Jack Cavanagh, patriarch of one of Australia’s richest and most influential families, observed the darkening autumn day from the railing of the Rosebud — a forty-plus-metre Oceanco Idefix yacht named in reference to Hearst, the American publishing tycoon. The light rain did not bother him, the trade-off being a moment of solitude. After a lunch of fresh seafood accompanied by a view of the Sydney Harbour Bridge designed to impress the visiting VIPs, the other men had moved inside with their host — a publishing magnate and former politician — and the striking boat had begun to make its way back towards Woollahra Sailing Club at a leisurely pace. On deck, the salty air stung Jack’s eyes. He was troubled by what he perceived to be a subtle shift in the dynamic of this once welcoming guild of influential men. The host was hospitable, as always, but Cameron Goldsworthy, the British dotcom billionaire, had seemed to distance himself from Jack in front of the others. And there had been a certain amount of whispering, he’d thought. A kind of discomfort with his presence.
Jack brought the lip of a delicate flute of champagne to his mouth and sipped. It was losing its fizz.
He sensed movement on the deck, heard footsteps; Cameron Goldsworthy appeared at his side. ‘I thought we ought to chat,’ the man said.
‘Of course,’ Jack replied and gave a tight smile. He and Cameron had unfinished business. An unfinished business deal, to be exact. ‘How long are you in town?’ he asked casually.
‘Just a week before heading to Cannes. You?’
‘Not going anywhere at the moment,’ Jack replied, his tired eyes watching the horizon again. He balanced his warm flute of champagne on the edge of the rail, fist wrapped around the stem.
‘How’s your lovely wife? What is her name again?’ Cameron asked.
‘Beverley’s fine. And your new bride?’
‘Oh, fine.’
Cameron leaned against the rail and caught Jack’s eye, offering a disingenuous smile with a mouth full of perfectly white cosmetic dental work. Despite being close to Jack in age, he was a man with a vernal, youthful air about him, arguably thanks to the influence of his third, much younger wife, Catriona, a well-known South African fashion model. Their recent lavish wedding had been covered extensively in the press. Jack and his wife, Beverley, had not been invited. It was the first clear signal that there was a problem between the two men, and that there was clearly some reason, beyond cold, hard business, for why the negotiations bet
ween them had stalled, though only six months earlier it had looked likely that one of Goldsworthy’s companies would make a significant investment in Cavanagh Incorporated’s transport arm. In certain ways, Cameron had the lifestyle and international reputation Jack coveted and the association would have been good not only for business reasons but for Jack’s international reputation. Goldsworthy had made a lot of money during the first dotcom boom, investing in all the right places and pulling out before the crash that bankrupted so many in the nineties. He counted several Hollywood celebrities and European royals as close friends. He had his own multimillion-dollar super-yacht, twice the size of the vessel they were on today, and it popped up in all the right places throughout the year: Cannes, Monaco and in Australia for the annual Sydney to Hobart Yacht Race and accompanying billionaire social season.

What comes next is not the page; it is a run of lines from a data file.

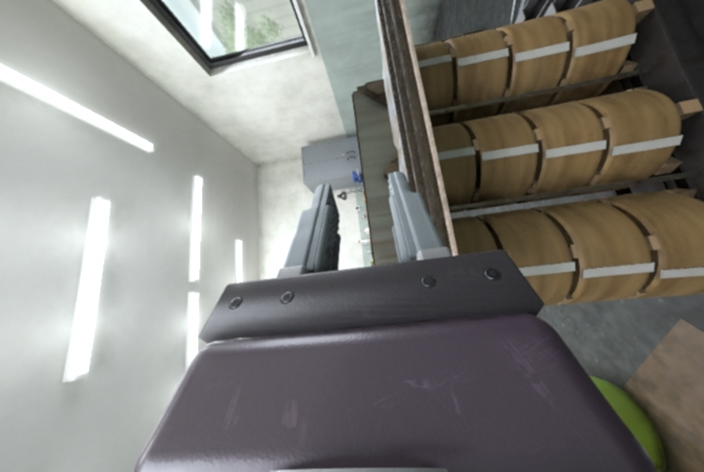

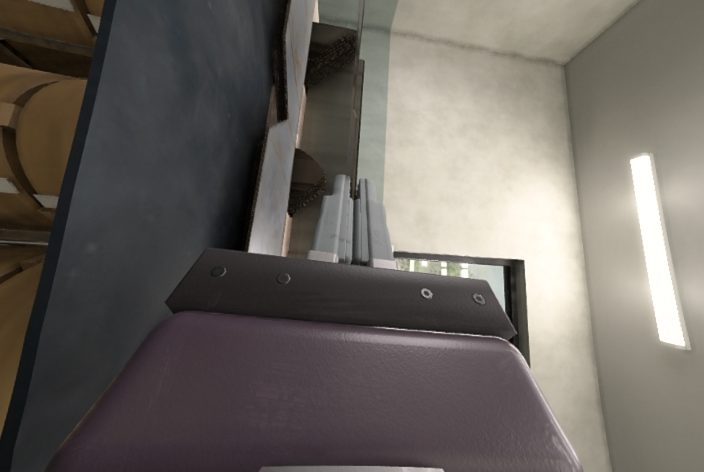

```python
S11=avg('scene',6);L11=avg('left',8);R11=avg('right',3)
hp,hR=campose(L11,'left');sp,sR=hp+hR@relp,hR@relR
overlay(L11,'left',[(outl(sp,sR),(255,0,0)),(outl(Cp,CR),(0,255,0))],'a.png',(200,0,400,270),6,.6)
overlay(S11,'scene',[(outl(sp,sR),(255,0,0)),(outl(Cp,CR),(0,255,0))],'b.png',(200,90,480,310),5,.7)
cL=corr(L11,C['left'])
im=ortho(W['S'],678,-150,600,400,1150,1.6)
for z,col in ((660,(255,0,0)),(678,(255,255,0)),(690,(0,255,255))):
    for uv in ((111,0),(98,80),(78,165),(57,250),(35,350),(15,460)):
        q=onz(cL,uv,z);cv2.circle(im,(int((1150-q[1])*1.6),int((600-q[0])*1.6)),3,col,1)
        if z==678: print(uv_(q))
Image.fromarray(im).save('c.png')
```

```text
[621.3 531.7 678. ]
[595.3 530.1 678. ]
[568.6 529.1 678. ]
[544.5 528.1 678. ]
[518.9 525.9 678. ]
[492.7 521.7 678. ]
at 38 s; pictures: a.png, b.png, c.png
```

Jack watched his companion warily, silently, deciding not to broach the subject of their previous business negotiations. Cameron Goldsworthy, for his part, seemed in no rush to get to this ‘chat’ they needed to have. He put his hand out, detected the light rain and shrugged, and when he pulled a fresh cigar from a pocket in his pale blue Brioni sports jacket, a deck hand arrived out of nowhere to smile unobtrusively and to cut the cigar end for him. The deck hand offered the two men fresh champagne and caviar on blinis, both of which they refused, and then vanished as quickly as he had arrived.